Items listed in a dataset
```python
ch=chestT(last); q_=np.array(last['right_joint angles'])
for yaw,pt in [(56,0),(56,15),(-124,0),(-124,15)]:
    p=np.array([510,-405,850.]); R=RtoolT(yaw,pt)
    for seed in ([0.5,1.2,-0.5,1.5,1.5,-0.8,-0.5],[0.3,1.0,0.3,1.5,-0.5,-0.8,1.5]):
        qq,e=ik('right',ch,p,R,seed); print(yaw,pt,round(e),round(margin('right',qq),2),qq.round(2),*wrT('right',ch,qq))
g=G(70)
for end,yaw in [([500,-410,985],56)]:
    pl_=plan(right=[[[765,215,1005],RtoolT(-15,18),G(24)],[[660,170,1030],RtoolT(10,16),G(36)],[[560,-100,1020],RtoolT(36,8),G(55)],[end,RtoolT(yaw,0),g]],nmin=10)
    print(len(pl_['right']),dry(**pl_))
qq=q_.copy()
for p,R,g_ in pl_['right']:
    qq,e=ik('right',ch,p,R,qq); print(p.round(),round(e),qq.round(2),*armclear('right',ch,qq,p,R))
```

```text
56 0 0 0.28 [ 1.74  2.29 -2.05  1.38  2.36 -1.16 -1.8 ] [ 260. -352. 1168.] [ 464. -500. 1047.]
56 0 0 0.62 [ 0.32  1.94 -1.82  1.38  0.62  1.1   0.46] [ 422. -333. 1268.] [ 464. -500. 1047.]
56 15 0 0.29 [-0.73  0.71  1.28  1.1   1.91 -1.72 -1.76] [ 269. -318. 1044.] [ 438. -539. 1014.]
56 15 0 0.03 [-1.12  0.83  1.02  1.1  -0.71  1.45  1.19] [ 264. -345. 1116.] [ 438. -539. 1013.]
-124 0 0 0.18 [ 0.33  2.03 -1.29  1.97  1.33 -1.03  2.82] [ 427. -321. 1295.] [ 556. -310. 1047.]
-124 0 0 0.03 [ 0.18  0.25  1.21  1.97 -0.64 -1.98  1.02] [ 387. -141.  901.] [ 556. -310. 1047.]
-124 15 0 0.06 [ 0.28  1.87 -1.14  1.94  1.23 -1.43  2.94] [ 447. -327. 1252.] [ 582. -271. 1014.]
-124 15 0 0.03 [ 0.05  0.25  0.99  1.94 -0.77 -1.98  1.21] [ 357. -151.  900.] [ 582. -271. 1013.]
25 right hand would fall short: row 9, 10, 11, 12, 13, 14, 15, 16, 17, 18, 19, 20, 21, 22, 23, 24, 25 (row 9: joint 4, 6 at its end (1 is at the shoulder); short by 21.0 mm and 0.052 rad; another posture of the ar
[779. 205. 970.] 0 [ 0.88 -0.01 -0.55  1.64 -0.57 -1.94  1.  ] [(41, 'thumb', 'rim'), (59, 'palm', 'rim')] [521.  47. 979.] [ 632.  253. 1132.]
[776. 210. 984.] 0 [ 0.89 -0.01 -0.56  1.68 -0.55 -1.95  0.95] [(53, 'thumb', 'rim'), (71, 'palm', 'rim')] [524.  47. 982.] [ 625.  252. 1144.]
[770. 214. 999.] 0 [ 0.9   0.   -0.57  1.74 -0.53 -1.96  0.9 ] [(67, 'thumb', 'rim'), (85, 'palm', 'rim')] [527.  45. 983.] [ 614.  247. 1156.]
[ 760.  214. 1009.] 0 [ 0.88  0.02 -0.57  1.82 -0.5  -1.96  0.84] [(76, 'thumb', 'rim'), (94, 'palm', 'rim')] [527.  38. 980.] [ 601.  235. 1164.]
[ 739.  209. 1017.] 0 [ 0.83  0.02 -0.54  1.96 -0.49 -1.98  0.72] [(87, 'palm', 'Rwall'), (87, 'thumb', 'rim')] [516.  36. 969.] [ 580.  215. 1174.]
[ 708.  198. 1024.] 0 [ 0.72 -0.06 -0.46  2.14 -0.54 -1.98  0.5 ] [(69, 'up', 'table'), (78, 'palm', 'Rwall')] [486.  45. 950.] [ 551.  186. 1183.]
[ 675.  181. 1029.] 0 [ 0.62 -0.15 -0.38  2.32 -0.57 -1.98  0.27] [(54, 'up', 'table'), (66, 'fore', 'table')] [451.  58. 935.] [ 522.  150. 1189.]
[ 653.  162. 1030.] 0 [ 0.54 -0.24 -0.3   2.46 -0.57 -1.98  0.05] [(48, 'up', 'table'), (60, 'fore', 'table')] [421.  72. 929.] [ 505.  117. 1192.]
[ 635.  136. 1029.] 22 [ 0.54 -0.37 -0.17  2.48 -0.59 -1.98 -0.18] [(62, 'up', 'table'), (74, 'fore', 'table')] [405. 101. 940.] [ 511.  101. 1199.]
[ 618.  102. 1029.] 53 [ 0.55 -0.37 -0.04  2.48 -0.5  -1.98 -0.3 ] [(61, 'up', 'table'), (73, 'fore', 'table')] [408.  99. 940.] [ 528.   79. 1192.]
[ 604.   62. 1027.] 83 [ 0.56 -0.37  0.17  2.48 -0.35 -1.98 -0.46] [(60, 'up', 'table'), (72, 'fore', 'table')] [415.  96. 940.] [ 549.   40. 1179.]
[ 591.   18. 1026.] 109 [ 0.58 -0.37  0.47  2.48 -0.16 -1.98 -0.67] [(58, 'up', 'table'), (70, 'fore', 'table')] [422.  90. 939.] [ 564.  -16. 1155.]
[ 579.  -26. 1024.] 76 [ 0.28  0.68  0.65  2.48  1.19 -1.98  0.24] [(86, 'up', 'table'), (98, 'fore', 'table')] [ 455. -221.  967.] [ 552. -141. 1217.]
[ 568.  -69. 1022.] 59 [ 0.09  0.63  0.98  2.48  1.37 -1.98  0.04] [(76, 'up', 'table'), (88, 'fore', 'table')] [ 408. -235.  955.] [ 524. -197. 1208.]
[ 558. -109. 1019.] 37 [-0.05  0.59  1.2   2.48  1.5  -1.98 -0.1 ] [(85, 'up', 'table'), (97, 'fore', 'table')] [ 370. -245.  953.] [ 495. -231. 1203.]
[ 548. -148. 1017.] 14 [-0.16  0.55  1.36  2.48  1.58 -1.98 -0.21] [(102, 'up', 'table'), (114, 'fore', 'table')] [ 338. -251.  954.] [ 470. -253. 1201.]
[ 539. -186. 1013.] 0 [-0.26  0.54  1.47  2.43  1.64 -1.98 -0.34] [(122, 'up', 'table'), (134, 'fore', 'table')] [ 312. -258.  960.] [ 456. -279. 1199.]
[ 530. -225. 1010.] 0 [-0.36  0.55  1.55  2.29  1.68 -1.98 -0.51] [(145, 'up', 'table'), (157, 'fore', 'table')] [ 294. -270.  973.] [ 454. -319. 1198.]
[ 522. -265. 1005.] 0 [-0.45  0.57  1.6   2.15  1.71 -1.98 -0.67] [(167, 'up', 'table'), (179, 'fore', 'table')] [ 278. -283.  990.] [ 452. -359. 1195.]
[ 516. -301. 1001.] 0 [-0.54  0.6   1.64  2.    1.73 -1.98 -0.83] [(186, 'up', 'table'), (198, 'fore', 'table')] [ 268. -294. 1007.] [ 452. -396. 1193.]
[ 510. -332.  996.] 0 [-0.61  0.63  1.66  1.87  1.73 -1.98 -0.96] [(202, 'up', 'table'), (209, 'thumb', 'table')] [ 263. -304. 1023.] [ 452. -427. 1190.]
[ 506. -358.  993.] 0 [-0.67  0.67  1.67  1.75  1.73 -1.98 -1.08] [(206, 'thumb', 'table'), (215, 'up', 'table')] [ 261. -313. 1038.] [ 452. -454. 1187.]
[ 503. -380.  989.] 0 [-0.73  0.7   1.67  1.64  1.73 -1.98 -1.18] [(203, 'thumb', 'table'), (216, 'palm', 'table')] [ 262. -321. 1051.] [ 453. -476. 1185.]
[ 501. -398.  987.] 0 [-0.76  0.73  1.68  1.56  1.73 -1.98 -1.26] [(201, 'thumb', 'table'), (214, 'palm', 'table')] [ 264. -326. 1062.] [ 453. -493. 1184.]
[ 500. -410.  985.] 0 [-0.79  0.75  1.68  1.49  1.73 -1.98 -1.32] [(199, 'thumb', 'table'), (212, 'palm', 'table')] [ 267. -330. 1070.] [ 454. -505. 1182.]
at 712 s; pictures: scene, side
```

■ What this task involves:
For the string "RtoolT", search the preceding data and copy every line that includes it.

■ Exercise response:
    p=np.array([510,-405,850.]); R=RtoolT(yaw,pt)
    pl_=plan(right=[[[765,215,1005],RtoolT(-15,18),G(24)],[[660,170,1030],RtoolT(10,16),G(36)],[[560,-100,1020],RtoolT(36,8),G(55)],[end,RtoolT(yaw,0),g]],nmin=10)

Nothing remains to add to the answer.